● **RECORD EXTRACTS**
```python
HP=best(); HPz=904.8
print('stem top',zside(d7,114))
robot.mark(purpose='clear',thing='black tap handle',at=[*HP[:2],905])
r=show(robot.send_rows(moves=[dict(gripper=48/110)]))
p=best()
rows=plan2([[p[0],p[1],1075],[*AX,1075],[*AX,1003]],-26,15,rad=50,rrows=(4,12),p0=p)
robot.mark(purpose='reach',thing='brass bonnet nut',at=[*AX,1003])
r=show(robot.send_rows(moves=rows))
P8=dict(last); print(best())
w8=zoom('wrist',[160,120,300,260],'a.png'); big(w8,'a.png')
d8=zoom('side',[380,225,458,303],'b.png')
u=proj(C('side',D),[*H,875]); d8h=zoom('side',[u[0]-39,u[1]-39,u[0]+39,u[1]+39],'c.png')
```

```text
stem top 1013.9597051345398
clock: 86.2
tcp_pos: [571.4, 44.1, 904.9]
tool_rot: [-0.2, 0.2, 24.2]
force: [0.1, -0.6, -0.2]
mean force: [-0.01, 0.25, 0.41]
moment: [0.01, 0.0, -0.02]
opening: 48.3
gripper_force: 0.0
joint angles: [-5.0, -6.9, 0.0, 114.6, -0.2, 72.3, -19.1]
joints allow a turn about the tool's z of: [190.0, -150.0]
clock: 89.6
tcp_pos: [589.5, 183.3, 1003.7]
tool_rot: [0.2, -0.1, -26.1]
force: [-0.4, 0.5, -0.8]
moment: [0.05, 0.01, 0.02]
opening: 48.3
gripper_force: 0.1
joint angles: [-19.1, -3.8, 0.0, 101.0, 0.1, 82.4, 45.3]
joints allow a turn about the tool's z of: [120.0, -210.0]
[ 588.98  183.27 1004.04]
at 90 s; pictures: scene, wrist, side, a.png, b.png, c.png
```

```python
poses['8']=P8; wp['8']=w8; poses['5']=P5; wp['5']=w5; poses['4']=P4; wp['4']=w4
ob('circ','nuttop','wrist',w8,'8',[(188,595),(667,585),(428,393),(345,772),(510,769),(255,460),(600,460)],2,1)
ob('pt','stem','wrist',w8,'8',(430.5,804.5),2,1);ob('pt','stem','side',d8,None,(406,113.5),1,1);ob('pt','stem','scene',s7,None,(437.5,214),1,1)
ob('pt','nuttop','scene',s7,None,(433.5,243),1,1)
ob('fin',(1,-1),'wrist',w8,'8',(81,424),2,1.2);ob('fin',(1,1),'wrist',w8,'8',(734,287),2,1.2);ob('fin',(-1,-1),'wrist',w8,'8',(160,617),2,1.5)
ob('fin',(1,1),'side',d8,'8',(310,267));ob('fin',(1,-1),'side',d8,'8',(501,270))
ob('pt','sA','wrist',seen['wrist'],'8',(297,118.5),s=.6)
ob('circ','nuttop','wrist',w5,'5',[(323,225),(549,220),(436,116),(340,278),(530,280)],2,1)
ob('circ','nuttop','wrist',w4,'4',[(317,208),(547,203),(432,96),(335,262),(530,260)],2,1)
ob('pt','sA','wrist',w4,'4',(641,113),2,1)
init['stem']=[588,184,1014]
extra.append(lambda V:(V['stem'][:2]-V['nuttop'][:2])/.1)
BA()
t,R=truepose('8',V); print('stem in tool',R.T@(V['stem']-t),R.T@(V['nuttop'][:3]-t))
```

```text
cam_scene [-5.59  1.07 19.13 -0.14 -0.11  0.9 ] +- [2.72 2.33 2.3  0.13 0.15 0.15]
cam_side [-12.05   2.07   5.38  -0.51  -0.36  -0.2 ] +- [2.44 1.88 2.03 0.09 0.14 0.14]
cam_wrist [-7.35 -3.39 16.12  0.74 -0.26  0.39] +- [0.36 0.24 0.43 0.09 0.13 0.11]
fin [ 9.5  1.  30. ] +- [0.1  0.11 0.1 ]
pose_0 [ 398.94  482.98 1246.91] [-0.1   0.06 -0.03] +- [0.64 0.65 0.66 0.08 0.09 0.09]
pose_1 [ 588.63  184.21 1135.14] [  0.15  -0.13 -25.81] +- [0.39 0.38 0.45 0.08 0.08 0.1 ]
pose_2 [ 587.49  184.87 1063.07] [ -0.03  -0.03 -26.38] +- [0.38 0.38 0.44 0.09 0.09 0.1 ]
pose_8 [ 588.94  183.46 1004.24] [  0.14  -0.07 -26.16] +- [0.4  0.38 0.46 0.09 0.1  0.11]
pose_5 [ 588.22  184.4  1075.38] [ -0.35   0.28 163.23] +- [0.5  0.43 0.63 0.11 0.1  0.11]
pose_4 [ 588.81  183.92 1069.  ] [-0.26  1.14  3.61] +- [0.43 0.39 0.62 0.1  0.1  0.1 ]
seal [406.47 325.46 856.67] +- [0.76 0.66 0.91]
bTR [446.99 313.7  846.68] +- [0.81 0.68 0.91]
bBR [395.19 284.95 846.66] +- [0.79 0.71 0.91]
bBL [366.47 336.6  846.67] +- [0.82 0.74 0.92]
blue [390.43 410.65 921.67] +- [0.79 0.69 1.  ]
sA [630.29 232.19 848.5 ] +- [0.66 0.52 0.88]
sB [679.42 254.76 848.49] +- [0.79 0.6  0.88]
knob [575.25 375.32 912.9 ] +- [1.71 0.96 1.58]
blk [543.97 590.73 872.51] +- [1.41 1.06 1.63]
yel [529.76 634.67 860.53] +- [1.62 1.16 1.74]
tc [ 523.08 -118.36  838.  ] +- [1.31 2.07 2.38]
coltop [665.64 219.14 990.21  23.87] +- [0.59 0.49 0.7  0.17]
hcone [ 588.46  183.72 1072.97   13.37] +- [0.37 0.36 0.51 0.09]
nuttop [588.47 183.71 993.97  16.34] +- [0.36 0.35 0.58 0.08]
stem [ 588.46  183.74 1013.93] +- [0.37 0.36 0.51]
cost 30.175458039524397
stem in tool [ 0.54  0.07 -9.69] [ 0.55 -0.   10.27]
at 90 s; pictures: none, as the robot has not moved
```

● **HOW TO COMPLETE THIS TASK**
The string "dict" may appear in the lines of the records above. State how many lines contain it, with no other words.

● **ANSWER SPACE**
2